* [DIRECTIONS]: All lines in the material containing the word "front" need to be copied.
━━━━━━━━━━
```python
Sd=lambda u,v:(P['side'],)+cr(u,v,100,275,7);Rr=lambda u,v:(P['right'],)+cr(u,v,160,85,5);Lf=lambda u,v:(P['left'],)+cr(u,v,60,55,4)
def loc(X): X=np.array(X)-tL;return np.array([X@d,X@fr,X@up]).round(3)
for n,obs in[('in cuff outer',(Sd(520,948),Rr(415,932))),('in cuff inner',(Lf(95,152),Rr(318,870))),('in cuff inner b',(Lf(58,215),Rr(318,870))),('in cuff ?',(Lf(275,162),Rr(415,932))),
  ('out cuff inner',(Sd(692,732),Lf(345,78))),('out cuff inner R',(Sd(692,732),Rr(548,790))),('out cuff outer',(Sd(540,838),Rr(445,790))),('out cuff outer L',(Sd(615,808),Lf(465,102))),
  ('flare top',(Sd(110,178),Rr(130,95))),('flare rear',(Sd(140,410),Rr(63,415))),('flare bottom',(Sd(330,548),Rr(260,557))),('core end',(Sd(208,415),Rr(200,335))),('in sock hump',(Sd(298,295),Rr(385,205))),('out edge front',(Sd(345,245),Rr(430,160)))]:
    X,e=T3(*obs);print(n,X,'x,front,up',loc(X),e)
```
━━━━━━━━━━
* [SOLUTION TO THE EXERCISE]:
  ('flare top',(Sd(110,178),Rr(130,95))),('flare rear',(Sd(140,410),Rr(63,415))),('flare bottom',(Sd(330,548),Rr(260,557))),('core end',(Sd(208,415),Rr(200,335))),('in sock hump',(Sd(298,295),Rr(385,205))),('out edge front',(Sd(345,245),Rr(430,160)))]:
    X,e=T3(*obs);print(n,X,'x,front,up',loc(X),e)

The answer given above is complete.